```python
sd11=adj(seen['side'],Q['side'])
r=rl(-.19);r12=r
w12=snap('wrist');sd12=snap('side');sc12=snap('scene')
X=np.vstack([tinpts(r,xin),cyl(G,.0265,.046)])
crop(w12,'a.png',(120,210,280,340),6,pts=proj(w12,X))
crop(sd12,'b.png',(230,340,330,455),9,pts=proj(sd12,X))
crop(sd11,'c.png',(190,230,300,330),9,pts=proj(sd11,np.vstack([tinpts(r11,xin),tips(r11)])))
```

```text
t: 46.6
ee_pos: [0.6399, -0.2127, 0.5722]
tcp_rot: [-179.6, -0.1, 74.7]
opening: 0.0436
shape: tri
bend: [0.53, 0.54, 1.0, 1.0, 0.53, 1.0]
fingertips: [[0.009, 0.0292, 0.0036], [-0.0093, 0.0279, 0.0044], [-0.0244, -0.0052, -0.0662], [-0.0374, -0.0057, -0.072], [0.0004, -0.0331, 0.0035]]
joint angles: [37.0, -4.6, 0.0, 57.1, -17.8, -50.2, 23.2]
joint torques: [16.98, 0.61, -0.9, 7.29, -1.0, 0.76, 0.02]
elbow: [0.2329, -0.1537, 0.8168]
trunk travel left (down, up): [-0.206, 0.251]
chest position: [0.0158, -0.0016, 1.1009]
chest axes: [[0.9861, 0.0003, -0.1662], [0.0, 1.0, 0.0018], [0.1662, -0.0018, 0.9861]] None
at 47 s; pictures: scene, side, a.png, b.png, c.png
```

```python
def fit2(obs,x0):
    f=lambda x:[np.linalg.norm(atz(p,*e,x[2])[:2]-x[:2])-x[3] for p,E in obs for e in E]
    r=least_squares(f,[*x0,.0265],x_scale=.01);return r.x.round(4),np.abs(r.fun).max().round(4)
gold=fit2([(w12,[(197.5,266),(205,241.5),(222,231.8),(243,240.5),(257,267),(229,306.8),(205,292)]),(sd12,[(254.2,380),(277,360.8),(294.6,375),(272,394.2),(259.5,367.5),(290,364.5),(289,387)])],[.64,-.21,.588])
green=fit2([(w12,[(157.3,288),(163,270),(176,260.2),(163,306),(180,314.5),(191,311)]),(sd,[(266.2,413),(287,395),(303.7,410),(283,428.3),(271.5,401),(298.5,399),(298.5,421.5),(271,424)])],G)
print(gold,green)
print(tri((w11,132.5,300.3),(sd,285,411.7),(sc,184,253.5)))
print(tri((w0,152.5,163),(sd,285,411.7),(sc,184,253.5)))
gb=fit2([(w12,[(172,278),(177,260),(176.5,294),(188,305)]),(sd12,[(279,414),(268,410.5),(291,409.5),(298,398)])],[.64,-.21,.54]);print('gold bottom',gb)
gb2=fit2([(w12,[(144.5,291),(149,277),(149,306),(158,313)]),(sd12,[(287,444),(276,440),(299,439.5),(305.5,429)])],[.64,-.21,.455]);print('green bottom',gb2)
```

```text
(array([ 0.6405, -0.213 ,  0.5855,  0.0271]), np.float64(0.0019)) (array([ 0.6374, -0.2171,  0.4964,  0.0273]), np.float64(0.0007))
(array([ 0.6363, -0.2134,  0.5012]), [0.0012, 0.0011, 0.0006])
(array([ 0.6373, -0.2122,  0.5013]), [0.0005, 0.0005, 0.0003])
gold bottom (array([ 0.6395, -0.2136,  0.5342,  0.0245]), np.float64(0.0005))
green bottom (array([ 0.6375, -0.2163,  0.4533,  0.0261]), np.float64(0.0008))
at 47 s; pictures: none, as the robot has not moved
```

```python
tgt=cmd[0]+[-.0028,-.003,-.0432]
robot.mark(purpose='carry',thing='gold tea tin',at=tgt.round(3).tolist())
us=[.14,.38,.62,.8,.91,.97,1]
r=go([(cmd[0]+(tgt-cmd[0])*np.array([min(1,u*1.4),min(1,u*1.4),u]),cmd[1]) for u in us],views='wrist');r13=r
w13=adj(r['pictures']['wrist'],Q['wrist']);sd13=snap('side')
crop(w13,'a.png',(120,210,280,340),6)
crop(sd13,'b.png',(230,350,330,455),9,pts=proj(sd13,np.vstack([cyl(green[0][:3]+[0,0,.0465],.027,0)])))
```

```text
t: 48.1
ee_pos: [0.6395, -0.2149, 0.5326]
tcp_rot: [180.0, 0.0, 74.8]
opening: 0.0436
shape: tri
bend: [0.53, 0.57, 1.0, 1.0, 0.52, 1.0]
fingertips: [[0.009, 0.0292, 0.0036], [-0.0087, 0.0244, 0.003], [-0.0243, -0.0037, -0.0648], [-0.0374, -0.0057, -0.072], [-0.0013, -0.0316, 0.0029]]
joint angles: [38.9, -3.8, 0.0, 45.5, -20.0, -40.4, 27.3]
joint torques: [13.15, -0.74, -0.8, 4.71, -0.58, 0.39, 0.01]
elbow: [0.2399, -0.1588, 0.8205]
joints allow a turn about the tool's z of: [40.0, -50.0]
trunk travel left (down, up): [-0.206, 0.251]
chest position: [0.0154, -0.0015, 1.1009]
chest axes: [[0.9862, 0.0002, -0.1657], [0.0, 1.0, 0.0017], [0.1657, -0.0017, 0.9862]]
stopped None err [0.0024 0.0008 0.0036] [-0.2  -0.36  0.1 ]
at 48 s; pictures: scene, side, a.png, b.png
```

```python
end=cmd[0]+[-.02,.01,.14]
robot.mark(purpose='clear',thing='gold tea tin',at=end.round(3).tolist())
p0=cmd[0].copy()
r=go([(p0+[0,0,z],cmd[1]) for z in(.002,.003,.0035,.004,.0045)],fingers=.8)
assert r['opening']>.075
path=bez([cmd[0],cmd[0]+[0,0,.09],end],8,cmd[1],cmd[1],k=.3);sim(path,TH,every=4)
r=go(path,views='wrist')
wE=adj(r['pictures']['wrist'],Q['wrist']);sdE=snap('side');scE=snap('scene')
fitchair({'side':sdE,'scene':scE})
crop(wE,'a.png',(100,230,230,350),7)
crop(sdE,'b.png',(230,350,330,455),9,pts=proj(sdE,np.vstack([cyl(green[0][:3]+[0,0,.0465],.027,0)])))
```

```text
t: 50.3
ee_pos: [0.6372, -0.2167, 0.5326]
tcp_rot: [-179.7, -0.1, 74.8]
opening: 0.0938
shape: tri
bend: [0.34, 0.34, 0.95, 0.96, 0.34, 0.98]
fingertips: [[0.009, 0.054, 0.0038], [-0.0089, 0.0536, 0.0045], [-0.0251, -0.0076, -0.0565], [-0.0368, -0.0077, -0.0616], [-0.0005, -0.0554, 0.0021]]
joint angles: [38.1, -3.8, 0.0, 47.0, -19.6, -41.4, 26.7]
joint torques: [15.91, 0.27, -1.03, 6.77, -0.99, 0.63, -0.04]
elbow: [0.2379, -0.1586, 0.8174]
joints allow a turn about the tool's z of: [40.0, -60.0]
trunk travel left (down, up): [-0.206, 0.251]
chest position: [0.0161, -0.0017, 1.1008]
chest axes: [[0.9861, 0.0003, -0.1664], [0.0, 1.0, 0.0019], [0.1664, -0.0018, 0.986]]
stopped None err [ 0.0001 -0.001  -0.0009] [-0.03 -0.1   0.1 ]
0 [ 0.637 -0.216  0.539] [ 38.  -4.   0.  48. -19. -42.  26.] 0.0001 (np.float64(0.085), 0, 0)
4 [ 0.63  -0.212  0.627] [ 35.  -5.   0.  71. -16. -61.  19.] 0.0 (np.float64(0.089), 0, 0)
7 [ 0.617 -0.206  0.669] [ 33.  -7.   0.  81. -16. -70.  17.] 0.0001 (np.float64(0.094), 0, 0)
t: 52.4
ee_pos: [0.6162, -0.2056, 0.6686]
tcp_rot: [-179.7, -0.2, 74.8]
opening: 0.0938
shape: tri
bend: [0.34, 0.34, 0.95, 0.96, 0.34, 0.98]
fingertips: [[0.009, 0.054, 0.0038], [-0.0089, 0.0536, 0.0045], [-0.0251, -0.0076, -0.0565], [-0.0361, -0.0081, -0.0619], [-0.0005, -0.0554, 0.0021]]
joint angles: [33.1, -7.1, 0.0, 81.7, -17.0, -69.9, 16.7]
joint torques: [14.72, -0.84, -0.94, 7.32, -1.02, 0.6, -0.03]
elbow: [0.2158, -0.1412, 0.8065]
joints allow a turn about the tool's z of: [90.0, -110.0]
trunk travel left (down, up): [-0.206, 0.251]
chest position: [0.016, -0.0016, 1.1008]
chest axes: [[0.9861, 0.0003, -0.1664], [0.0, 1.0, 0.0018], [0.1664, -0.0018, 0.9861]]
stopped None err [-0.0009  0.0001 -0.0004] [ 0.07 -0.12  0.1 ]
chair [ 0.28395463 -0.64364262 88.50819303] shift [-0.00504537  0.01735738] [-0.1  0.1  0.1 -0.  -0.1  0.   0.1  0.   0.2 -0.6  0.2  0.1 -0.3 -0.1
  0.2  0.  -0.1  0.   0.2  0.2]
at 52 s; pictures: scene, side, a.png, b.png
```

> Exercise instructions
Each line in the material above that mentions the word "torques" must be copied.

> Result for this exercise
joint torques: [16.98, 0.61, -0.9, 7.29, -1.0, 0.76, 0.02]
joint torques: [13.15, -0.74, -0.8, 4.71, -0.58, 0.39, 0.01]
joint torques: [15.91, 0.27, -1.03, 6.77, -0.99, 0.63, -0.04]
joint torques: [14.72, -0.84, -0.94, 7.32, -1.02, 0.6, -0.03]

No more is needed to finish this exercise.